In Kansas City. Well, why not? Excerpt:
The service, known as Google Fiber, will offer residents in selected parts of the metropolitan area in both Kansas and Missouri the option of purchasing the gigabit Internet service for $70 a month or both the Internet and a television service for $120 a month. The TV service, Google said, comes with a Nexus 7 tablet that serves as a remote.
The announcement, made in a plaza on the Kansas-Missouri state line, is Google’s venture into a world of broadband providers who have looked skeptically at the company’s effort. Some have branded it a publicity stunt that will do little to advance the country’s broadband agenda. Typical broadband providers undertake the costly task of providing service to millions of homes, while Google’s prototype will reach far fewer customers – the initial round here is available to about 170,000 homes.
Technology tends to get better, faster and cheaper. The internet has already revolutionized such things as:
1) Business. A big part of my business, maybe as much as a third these days, is carried out from my own home office via email, VPN connections and cloud data services like YouSendIt. And why not? You can’t beat the commute. As this trend grows, and it surely will, imagine the change in morning and evening traffic – in fuel consumption – in air quality.
2) Shopping. One word: Amazon. You can buy anything from old, out of print books to vitamins, to computers, to clothes, to cowboy hats. Ditto for eBay – and add cars to that latter service. You can buy groceries online for delivery in many cities. Order a pizza, shop for a vacation package, buy some digital music – all in seconds. No expensive brick-and-mortar stores to maintain, no checkout clerks, no utility bills; ultimately, those things result in a better deal for consumers.
3) Dating. It’s popular to snicker at online dating services, but many, many people have started loving, satisfying relationships with someone they met online, many of them through service like Match.com.
4) Entertainment. From online games to streaming music to movies, there are a million ways to fill your entertainment hours on the Web.
5) Edumacation. Schools, especially at the college level, are going more and more to an
online model. It makes sense; a brick-and-mortar establishment costs millions in utility and maintenance costs. Why not decentralize? Why not have professors lecture from their home offices, with students logging in from their own homes? All the expenses of dorms, travel, all that – gone. Maybe we can even see an end to the sale of worthless degrees in Minority Walrus Polishing and so forth.
That last one may be the most significant; so far. The Information Revolution has only begun, and like the Agricultural and Industrial Revolutions before, it will probably change our lives in ways we can’t yet imagine.

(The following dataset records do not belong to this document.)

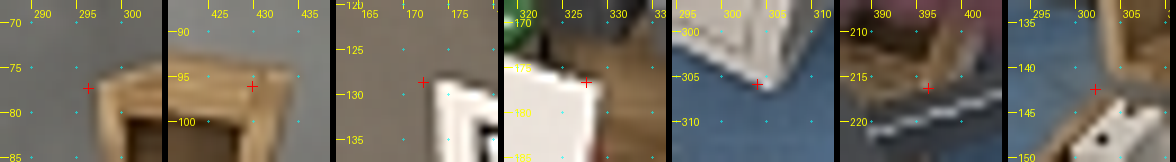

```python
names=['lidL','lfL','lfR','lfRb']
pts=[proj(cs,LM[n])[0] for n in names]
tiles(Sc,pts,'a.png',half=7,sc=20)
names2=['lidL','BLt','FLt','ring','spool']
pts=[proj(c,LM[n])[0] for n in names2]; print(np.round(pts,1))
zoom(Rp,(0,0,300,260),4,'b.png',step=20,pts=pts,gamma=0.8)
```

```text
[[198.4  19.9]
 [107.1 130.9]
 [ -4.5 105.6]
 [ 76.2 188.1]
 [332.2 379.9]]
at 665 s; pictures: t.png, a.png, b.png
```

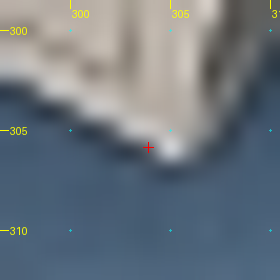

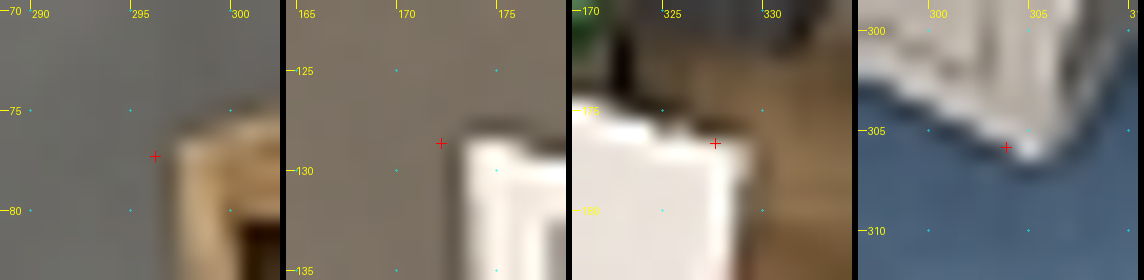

That’s not to say there won’t be some casualties along the way, of course.
Now, from good news to (maybe) bad: Is the U.S. Headed for Recession? Excerpt:
We know growth is painfully slow, and slowing. Federal Reserve Chairman Ben Bernanke last week suggested that the American job-creation machine is “stuck in the mud.” The economy expanded at a 1.9% annual rate in the first quarter. The second quarter was worse. Analysts expect the government estimate, due Friday, to be between 1% and 1.5% despite a boost from housing and auto sales.

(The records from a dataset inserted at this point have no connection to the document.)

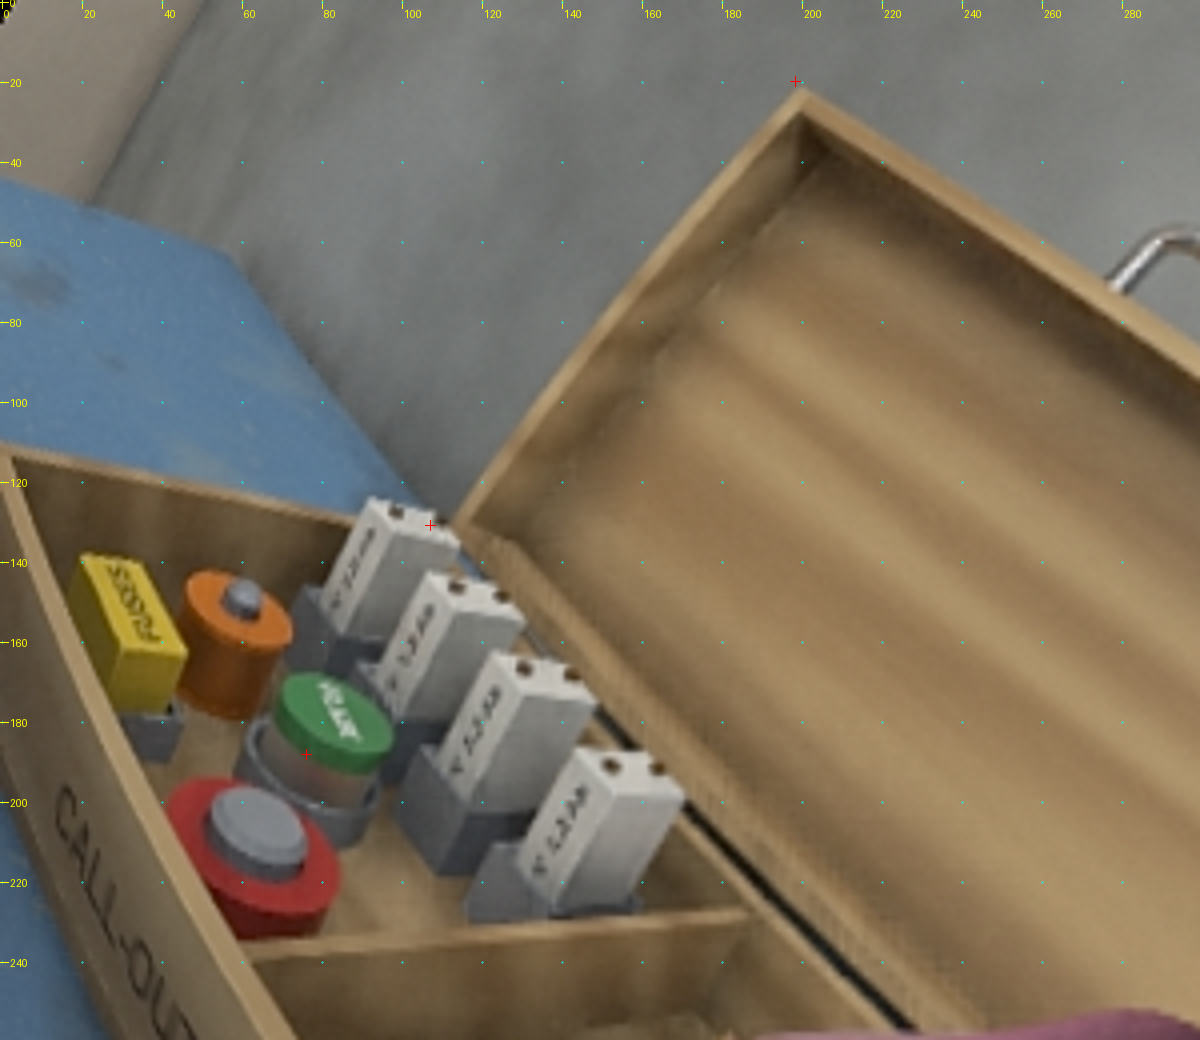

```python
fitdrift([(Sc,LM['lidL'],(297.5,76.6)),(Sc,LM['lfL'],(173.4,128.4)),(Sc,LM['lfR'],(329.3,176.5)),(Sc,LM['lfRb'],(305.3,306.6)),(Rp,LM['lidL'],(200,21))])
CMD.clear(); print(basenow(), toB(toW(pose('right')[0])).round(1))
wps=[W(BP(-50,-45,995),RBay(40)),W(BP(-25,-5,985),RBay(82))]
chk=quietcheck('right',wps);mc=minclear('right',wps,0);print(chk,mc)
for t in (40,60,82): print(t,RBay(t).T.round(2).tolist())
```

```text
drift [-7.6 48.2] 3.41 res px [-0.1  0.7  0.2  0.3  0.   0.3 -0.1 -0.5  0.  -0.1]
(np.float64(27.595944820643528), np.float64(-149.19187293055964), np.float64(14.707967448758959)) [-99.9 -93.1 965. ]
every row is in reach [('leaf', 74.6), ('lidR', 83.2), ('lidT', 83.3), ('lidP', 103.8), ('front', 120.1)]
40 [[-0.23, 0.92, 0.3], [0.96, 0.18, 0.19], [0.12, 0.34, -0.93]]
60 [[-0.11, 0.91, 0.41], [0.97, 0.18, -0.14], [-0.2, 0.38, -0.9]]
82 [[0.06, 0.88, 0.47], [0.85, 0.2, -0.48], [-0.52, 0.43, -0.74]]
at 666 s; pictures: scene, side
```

Retail sales have fallen for three months in a row. Consumer confidence is sinking. Manufacturing, which had been vigorous, shows signs of weakening. Government belt-tightening is restraining growth. Europe, which still buys about one-fifth of U.S. exports, is in recession, and the rest of the world is slowing. Drought is sure to push up food prices, pinching consumer spending on other things.
It seem certain that the drought across much of the Midwest is the elephant in the room. Food prices will spike if the crops are bad, and while not everyone needs new laptops, new cars or even new clothes, everyone needs to eat.

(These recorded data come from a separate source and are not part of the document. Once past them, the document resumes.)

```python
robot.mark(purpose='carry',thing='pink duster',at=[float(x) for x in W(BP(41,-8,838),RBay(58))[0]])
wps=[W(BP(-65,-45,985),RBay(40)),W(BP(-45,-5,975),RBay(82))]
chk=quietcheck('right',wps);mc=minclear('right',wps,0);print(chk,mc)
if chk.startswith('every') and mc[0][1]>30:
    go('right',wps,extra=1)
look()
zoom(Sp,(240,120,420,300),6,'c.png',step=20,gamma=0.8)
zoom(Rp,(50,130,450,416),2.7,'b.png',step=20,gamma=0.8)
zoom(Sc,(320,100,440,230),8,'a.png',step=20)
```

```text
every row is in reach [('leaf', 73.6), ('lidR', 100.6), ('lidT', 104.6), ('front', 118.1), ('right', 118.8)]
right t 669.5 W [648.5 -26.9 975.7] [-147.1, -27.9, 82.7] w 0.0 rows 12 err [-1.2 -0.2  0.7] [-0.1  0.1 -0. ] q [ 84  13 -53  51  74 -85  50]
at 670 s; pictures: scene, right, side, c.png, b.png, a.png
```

Of course, having the Imperial Federal Government adopt policies that favor producers would help, too. American needs to be a nation that makes things; wealth is created, by and large, by the provision of value through effort, and while that can be done through the provision of services (such as my consulting business) it is generally done through the process of taking raw materials and making from them things that others want to buy. We’ve known this at least since Adam Smith.
In the meantime, there’s work to do; and so we return you to your Friday, already in progress.